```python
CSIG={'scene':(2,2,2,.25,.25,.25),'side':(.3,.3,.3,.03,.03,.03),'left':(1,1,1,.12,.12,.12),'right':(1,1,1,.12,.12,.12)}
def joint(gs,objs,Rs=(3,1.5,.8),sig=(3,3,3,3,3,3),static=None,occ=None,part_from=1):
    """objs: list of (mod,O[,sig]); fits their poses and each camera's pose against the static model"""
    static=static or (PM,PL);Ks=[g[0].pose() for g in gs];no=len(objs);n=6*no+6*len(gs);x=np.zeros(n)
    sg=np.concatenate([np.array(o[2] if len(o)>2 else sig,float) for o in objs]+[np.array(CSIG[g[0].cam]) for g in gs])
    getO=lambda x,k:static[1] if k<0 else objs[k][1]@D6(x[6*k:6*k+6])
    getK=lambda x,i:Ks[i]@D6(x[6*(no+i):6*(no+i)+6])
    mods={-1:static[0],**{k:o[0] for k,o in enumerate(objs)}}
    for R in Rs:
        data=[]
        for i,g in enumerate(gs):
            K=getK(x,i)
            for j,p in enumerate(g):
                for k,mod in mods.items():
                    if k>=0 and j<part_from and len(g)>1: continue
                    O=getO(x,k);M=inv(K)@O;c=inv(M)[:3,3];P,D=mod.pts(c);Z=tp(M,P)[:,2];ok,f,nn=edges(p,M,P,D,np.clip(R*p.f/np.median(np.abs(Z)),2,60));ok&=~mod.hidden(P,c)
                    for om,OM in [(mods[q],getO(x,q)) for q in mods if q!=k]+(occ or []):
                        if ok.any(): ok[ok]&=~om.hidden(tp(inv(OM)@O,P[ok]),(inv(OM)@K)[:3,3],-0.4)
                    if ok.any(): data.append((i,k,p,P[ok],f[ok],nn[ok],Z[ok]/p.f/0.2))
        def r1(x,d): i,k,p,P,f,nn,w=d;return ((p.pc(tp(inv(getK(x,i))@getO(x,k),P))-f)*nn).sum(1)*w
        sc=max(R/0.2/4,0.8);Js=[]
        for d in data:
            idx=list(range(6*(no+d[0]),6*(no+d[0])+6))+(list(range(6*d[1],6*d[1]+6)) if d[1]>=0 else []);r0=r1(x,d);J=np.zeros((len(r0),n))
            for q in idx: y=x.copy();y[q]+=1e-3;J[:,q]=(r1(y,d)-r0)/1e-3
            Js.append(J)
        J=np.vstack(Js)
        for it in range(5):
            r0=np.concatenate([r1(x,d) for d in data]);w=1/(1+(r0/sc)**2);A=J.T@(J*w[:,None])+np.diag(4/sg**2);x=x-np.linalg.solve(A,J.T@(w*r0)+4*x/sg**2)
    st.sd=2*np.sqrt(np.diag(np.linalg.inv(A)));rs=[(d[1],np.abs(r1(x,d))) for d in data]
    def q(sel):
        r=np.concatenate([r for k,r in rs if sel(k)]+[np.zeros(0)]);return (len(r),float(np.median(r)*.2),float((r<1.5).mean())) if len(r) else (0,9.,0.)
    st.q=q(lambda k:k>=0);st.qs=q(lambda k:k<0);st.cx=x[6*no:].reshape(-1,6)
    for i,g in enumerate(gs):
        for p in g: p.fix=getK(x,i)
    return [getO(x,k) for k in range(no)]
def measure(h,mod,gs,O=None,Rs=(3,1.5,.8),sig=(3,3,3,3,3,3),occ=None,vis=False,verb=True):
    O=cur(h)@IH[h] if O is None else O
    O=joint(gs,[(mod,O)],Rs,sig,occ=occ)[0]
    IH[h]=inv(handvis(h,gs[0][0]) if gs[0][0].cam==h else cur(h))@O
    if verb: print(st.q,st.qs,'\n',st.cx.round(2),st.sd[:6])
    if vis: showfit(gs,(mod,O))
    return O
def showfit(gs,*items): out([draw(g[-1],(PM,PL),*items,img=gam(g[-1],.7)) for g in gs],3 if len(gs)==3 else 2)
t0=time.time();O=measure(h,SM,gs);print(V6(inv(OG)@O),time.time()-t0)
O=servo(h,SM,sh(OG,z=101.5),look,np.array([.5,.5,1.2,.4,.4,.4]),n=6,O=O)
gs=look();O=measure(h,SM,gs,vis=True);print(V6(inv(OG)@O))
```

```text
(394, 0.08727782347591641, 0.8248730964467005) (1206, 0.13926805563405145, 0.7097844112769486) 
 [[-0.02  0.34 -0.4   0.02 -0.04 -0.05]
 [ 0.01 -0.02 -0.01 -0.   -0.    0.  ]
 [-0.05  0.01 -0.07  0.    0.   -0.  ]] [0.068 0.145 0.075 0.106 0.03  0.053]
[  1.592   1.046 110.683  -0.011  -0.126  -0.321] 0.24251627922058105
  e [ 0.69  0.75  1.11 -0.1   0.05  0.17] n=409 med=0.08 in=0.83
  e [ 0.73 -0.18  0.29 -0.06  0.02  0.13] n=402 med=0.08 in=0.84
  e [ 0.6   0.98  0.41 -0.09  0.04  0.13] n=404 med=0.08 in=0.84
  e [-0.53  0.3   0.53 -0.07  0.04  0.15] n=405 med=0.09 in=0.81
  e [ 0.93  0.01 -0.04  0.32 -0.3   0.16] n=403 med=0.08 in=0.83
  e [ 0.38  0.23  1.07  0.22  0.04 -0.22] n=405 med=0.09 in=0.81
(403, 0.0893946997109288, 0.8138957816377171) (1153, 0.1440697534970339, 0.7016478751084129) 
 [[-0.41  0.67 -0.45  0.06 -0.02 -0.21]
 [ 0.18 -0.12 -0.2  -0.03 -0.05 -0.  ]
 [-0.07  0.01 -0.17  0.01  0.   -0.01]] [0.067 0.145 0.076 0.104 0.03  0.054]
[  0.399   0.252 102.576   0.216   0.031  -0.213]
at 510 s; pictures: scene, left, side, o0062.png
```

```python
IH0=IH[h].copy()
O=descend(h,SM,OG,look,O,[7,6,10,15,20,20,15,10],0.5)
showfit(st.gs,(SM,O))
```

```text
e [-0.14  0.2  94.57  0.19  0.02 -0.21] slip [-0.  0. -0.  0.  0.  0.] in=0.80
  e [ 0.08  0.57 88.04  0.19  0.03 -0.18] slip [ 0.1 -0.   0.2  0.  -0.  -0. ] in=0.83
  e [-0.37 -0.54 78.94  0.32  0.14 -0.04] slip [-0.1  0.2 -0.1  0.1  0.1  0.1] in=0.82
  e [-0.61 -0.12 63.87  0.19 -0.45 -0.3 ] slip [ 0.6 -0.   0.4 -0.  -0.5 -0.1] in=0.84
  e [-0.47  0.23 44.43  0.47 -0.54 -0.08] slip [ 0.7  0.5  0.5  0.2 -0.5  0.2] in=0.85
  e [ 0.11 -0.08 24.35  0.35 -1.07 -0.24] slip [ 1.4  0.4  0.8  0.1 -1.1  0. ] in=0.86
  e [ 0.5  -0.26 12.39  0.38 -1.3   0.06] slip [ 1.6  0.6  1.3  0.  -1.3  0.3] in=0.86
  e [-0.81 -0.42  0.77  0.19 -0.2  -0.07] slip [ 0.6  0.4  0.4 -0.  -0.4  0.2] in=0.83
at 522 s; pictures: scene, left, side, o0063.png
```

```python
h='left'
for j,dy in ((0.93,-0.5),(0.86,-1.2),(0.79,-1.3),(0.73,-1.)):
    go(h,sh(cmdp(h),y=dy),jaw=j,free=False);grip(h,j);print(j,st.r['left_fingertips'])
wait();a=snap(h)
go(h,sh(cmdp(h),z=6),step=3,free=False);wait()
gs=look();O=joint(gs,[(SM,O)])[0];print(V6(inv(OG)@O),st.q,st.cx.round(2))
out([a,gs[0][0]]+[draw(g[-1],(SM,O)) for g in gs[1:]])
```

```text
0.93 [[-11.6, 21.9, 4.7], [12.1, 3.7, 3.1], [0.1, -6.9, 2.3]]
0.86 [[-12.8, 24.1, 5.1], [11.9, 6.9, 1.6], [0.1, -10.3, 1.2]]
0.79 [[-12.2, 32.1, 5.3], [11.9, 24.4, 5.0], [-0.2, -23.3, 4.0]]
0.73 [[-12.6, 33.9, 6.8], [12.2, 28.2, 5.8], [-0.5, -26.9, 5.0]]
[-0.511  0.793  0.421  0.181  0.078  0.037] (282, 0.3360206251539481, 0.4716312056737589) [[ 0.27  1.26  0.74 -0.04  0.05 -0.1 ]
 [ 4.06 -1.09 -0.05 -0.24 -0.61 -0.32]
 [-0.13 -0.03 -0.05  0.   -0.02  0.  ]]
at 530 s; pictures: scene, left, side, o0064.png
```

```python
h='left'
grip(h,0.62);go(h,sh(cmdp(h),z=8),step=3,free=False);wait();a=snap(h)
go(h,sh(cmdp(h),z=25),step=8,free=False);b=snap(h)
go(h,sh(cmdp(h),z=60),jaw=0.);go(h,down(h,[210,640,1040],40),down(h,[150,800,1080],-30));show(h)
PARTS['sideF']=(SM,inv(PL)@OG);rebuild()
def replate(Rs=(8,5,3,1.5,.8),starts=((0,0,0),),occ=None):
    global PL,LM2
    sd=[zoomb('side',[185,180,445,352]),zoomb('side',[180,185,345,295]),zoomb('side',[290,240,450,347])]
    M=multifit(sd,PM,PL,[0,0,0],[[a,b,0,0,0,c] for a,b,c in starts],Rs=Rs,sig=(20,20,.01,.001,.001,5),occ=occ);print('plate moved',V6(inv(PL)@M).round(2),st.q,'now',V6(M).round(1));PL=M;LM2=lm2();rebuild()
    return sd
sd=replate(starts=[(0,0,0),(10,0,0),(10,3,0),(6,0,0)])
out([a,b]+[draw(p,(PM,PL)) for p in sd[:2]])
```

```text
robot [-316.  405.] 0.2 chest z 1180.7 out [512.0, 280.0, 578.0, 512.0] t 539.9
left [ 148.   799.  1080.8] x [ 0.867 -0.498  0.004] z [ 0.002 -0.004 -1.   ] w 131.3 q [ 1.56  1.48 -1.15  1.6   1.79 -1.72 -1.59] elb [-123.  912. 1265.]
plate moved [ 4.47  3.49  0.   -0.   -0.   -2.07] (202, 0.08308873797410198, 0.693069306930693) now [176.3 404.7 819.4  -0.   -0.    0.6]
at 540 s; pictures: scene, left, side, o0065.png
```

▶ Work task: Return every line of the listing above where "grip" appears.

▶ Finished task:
    go(h,sh(cmdp(h),y=dy),jaw=j,free=False);grip(h,j);print(j,st.r['left_fingertips'])
grip(h,0.62);go(h,sh(cmdp(h),z=8),step=3,free=False);wait();a=snap(h)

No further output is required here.